The Competitive Advantage of Good Governance
Companies with robust AI governance gain multiple advantages:
- Faster decisions in routine matters
- Better risk management through consistent application of criteria
- Improved compliance with complete documentation
- Scalability without proportional headcount growth
- Management capacity for strategic rather than operational decisions
In an increasingly competitive market, these advantages can be decisive.

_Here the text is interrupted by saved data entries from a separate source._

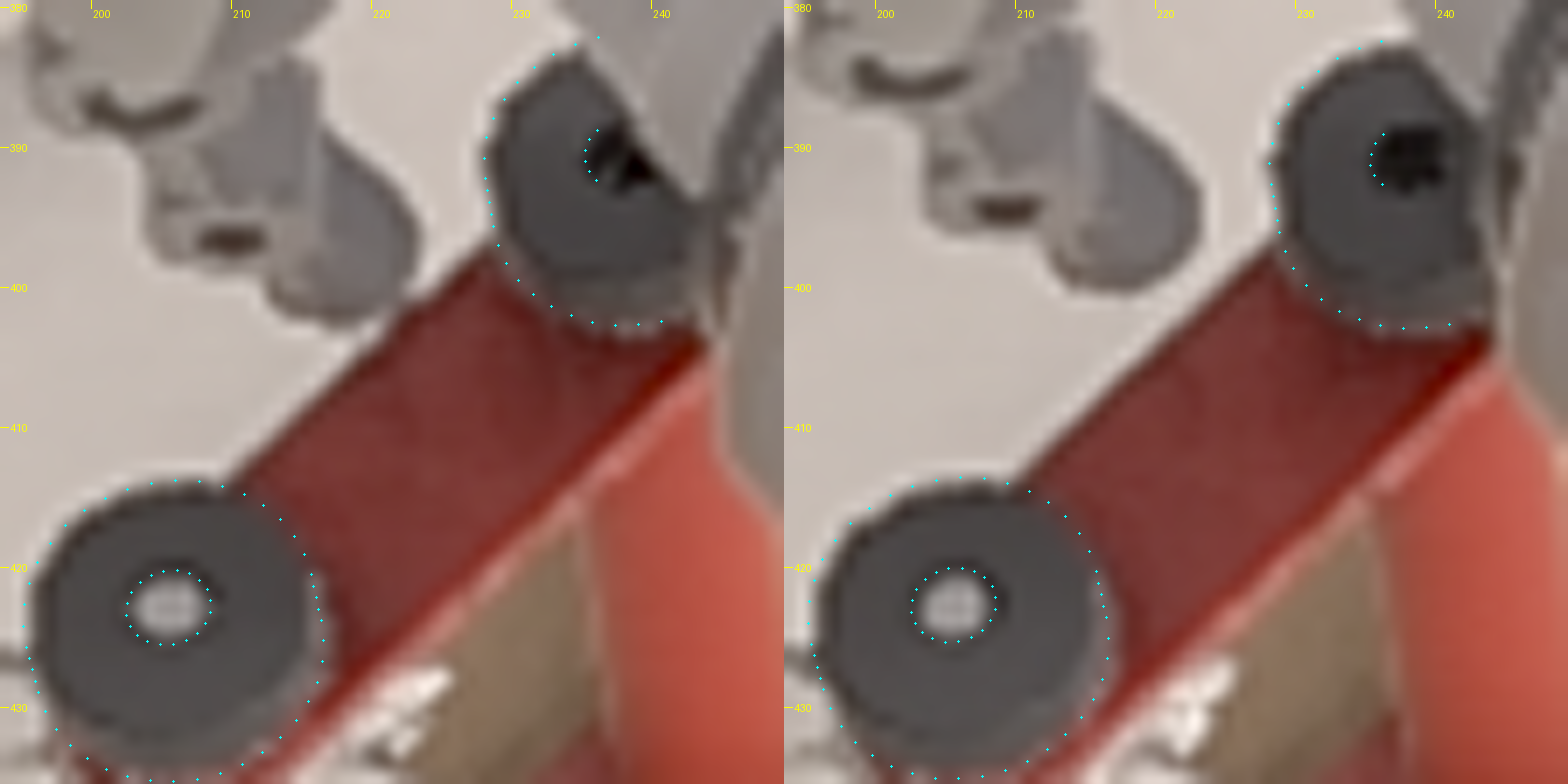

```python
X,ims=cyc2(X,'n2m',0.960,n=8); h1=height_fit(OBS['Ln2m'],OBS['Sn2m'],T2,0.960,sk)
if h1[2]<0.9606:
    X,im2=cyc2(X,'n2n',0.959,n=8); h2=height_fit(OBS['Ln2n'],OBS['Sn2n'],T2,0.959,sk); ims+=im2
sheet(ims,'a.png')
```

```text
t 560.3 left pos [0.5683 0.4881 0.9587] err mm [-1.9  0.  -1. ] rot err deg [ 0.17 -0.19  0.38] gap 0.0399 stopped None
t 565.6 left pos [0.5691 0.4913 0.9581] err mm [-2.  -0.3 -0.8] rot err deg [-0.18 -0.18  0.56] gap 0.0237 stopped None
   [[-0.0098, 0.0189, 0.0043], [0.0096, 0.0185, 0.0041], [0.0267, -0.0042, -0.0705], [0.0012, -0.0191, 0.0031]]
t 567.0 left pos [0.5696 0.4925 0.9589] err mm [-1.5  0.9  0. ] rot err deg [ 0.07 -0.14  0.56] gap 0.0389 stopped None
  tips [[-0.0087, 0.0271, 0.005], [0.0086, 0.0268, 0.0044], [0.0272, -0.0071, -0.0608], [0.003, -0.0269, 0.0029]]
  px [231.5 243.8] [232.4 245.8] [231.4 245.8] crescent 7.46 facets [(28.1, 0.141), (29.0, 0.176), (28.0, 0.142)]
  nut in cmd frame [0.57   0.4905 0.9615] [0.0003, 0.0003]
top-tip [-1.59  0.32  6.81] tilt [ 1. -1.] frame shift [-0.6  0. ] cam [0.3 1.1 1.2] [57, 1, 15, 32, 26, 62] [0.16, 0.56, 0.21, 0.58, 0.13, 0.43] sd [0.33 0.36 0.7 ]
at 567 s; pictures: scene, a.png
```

Conclusion: Control Through Transparency
The fear of losing control through AI is understandable but misguided. True control in complex business processes doesn't come from manual processing, but through:
- Clear rules instead of gut decisions
- Transparent processes instead of undocumented workflows
- Structured escalation instead of bottlenecks
- Complete documentation instead of audit gaps
AI isn't a risk to your control. It's the tool that finally makes control scalable, traceable, and verifiable.
The question isn't whether you can afford AI. The question is whether you can afford to forego this form of professional governance.
Your personal liability as a director is better protected by robust, documented, and consistent AI-supported processes than by manual intervention that lacks transparency and reproducibility.
How does your company handle this challenge? Where do you see the greatest automation potential?